ACM Neto – Eu converso com muita gente dentro e fora da política. Não tenho conselheiros apenas na política. Às vezes, o sujeito que está fora da política lhe ajuda a enxergar numa perspectiva que você, dentro da política, não está vendo. Agora, dentro da política, tem muita gente que converso, deputados, colegas de partidos. Eu ouço muito. Essa é uma virtude que tenho. Eu sei que não conheço tudo. E, antes de tomar qualquer decisão importante, eu procuro ouvir. Se eu citasse uma pessoa, eu estaria excluindo várias outras. Então, seria injusto com as que não forem citadas.
Tribuna – Quais as figuras políticas que o senhor admira, além do ex-senador ACM, seu avô?
ACM Neto – Tenho admiração a algumas personalidades da vida pública tanto contemporâneas como passadas. São líderes que, de certa forma, nos inspiram e que a gente procura se espelhar.
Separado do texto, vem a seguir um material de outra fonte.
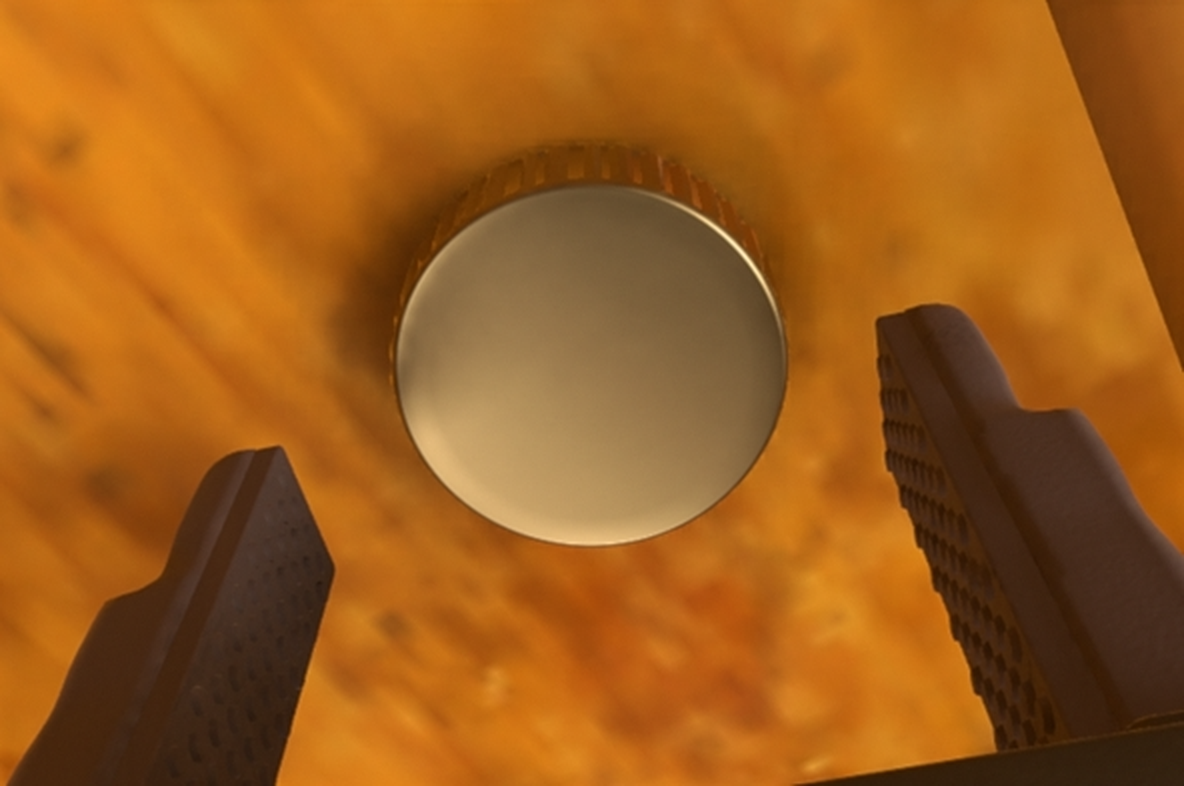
Um exemplo do passado é Churchill. É o cara que eu já li as biografias todas dele, assisti vários filmes. Para mim, foi um líder marcante. Na atualidade, no plano internacional, eu admiro muito tanto o Barack Obama quanto a Angela Merkel. São dois líderes de primeira linha na política internacional, contemporânea. No Brasil, se eu começar falar, eu vou ser injusto. Aí procuro ficar mais reservado neste caso.
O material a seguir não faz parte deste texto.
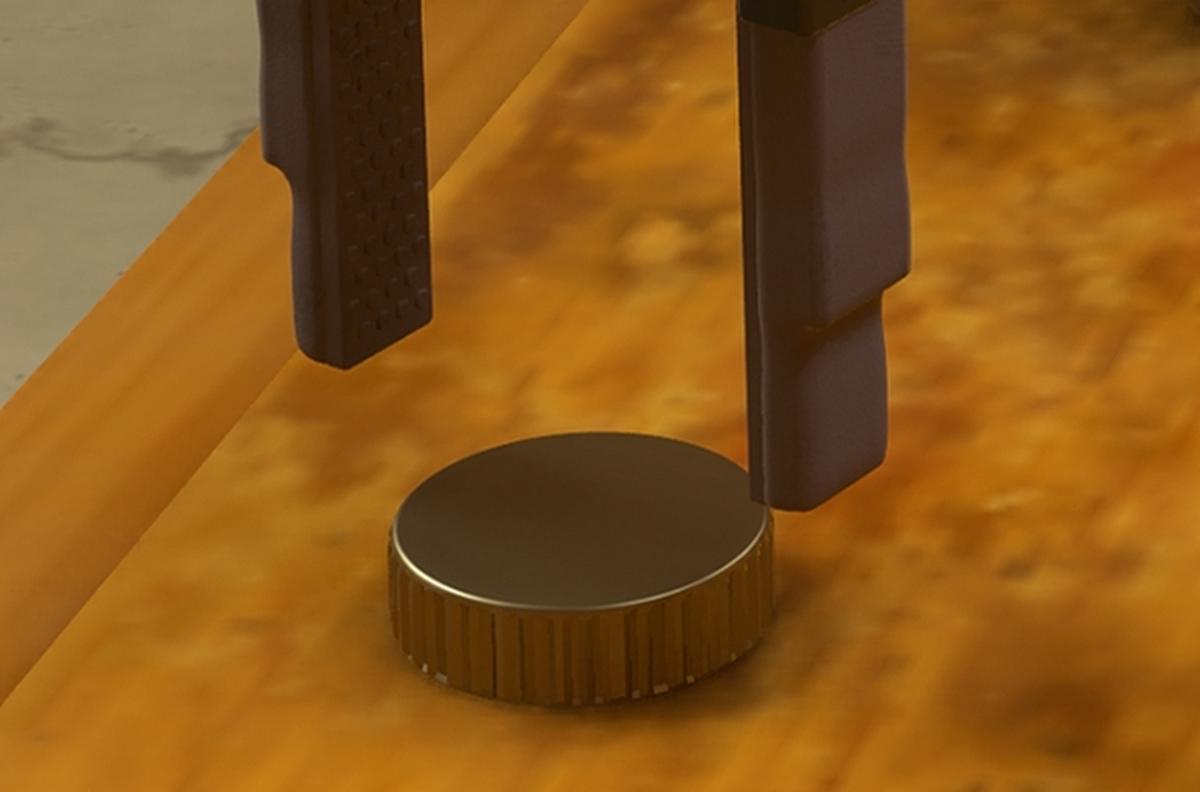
Tribuna – O senhor acha que da família Magalhães sairá mais políticos? Suas filhas manifestam interesse pela política?
ACM Neto – Depende (risos). Minha filha mais velha gosta muito de política. Ela é muito politizada, acompanha. Interessante porque, como não consigo assistir o horário eleitoral no horário certo, eu assisto pelo telefone mais tarde. E ela faz questão de assistir todo dia comigo, opina, tem posições muito forte. Ela gosta muito de política. Agora, no futuro se ela vai ser ou não vai ser (política), não é uma decisão minha. Será uma decisão dela. Se me perguntar: você vai preparar uma filha ou um filho seu para política? Não, nesta perspectiva, não. Mas, se um dia uma filha minha quiser, tiver disposta a entrar na política, ela terá todo o meu apoio.